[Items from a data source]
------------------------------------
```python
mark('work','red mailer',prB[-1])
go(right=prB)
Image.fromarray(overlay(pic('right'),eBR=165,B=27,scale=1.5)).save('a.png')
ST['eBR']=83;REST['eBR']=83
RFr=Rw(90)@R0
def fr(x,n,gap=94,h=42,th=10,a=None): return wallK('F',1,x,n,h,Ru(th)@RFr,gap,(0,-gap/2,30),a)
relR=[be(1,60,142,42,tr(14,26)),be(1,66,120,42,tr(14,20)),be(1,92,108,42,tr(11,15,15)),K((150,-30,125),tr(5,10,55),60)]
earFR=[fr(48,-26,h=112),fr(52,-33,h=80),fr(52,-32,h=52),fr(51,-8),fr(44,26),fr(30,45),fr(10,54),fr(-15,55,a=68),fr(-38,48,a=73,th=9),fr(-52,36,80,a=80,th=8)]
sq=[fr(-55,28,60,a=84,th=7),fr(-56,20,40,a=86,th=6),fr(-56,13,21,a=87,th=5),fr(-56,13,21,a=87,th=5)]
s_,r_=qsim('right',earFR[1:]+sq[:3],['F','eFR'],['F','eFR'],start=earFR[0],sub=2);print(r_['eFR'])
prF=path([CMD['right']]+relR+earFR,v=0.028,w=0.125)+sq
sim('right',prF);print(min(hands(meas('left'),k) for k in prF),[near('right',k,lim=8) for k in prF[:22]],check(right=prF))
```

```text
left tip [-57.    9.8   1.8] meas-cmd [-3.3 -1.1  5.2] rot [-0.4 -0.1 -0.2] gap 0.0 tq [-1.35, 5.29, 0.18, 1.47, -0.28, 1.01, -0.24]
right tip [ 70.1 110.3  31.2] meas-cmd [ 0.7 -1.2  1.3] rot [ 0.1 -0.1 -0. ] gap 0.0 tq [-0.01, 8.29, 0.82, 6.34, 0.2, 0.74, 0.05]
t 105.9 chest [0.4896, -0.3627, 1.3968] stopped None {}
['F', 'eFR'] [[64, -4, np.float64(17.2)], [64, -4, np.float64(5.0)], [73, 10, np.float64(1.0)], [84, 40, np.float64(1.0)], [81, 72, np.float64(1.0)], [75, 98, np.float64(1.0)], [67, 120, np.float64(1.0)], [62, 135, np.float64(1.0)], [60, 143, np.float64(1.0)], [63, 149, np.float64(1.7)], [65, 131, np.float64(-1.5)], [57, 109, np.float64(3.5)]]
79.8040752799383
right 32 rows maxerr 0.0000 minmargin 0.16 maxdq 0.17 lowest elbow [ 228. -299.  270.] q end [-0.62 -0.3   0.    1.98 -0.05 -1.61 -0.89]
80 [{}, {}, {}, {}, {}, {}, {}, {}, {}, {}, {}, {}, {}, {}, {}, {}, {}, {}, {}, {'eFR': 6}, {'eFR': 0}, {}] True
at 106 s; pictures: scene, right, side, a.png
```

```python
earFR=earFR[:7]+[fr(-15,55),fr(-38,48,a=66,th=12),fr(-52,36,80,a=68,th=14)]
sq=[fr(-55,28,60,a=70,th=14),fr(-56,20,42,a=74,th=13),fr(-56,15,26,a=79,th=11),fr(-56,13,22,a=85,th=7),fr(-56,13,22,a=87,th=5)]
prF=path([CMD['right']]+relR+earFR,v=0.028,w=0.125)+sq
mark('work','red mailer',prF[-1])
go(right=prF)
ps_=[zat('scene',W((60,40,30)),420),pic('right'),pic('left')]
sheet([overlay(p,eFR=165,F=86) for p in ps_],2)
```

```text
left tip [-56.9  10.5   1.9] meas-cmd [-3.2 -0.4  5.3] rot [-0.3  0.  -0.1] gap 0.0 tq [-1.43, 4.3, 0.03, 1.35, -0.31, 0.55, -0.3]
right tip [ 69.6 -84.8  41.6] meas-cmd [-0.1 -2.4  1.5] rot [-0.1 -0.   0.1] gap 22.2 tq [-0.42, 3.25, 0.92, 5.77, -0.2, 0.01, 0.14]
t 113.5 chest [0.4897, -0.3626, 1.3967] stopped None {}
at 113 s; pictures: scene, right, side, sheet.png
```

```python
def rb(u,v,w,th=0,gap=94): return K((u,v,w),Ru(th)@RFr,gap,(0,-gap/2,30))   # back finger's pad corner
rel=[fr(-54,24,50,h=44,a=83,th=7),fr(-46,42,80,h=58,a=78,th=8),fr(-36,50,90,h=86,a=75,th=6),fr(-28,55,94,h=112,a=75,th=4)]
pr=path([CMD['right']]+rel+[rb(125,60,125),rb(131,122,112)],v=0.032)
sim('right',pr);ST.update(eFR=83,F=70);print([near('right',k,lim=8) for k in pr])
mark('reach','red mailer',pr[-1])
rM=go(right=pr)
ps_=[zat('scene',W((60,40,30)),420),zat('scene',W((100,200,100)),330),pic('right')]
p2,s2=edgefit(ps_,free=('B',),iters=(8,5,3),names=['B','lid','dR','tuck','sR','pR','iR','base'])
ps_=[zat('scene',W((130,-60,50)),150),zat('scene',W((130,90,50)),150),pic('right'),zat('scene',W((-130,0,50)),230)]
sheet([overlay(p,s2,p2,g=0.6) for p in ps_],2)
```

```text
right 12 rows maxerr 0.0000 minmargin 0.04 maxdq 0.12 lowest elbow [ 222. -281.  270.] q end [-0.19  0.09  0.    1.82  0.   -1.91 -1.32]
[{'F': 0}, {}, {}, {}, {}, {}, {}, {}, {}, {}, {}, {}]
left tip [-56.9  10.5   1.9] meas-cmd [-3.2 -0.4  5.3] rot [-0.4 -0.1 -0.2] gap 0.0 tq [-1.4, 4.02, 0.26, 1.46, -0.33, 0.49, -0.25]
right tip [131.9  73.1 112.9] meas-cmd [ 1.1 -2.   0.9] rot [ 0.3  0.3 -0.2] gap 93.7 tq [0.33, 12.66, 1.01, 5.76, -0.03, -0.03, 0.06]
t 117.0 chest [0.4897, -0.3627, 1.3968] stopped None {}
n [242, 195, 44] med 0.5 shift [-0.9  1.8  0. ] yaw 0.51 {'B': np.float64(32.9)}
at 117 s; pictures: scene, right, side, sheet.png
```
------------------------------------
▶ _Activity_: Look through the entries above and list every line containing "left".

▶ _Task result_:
sim('right',prF);print(min(hands(meas('left'),k) for k in prF),[near('right',k,lim=8) for k in prF[:22]],check(right=prF))
left tip [-57.    9.8   1.8] meas-cmd [-3.3 -1.1  5.2] rot [-0.4 -0.1 -0.2] gap 0.0 tq [-1.35, 5.29, 0.18, 1.47, -0.28, 1.01, -0.24]
ps_=[zat('scene',W((60,40,30)),420),pic('right'),pic('left')]
left tip [-56.9  10.5   1.9] meas-cmd [-3.2 -0.4  5.3] rot [-0.3  0.  -0.1] gap 0.0 tq [-1.43, 4.3, 0.03, 1.35, -0.31, 0.55, -0.3]
left tip [-56.9  10.5   1.9] meas-cmd [-3.2 -0.4  5.3] rot [-0.4 -0.1 -0.2] gap 0.0 tq [-1.4, 4.02, 0.26, 1.46, -0.33, 0.49, -0.25]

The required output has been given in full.